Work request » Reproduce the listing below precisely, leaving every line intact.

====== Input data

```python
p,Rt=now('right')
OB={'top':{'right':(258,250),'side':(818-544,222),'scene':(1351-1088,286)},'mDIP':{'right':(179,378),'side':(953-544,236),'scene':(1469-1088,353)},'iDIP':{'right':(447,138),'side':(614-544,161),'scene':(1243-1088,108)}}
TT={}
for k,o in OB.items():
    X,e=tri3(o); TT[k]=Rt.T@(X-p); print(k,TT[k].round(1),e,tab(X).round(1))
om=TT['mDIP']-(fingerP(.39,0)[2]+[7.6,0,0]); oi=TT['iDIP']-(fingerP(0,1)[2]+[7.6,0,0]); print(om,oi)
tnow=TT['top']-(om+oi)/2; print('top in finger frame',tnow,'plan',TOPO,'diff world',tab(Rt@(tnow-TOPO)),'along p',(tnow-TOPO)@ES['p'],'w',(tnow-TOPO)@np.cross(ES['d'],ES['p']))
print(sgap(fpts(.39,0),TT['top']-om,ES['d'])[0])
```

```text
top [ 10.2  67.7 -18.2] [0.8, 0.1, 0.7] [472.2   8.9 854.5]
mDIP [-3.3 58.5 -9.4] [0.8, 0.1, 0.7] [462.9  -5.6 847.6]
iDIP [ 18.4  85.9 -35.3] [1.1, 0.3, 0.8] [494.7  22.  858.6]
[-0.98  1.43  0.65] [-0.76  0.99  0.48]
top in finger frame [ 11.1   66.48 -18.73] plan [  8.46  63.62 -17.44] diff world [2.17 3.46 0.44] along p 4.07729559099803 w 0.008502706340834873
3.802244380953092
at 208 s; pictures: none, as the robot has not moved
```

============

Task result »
```python
p,Rt=now('right')
OB={'top':{'right':(258,250),'side':(818-544,222),'scene':(1351-1088,286)},'mDIP':{'right':(179,378),'side':(953-544,236),'scene':(1469-1088,353)},'iDIP':{'right':(447,138),'side':(614-544,161),'scene':(1243-1088,108)}}
TT={}
for k,o in OB.items():
    X,e=tri3(o); TT[k]=Rt.T@(X-p); print(k,TT[k].round(1),e,tab(X).round(1))
om=TT['mDIP']-(fingerP(.39,0)[2]+[7.6,0,0]); oi=TT['iDIP']-(fingerP(0,1)[2]+[7.6,0,0]); print(om,oi)
tnow=TT['top']-(om+oi)/2; print('top in finger frame',tnow,'plan',TOPO,'diff world',tab(Rt@(tnow-TOPO)),'along p',(tnow-TOPO)@ES['p'],'w',(tnow-TOPO)@np.cross(ES['d'],ES['p']))
print(sgap(fpts(.39,0),TT['top']-om,ES['d'])[0])
```

```text
top [ 10.2  67.7 -18.2] [0.8, 0.1, 0.7] [472.2   8.9 854.5]
mDIP [-3.3 58.5 -9.4] [0.8, 0.1, 0.7] [462.9  -5.6 847.6]
iDIP [ 18.4  85.9 -35.3] [1.1, 0.3, 0.8] [494.7  22.  858.6]
[-0.98  1.43  0.65] [-0.76  0.99  0.48]
top in finger frame [ 11.1   66.48 -18.73] plan [  8.46  63.62 -17.44] diff world [2.17 3.46 0.44] along p 4.07729559099803 w 0.008502706340834873
3.802244380953092
at 208 s; pictures: none, as the robot has not moved
```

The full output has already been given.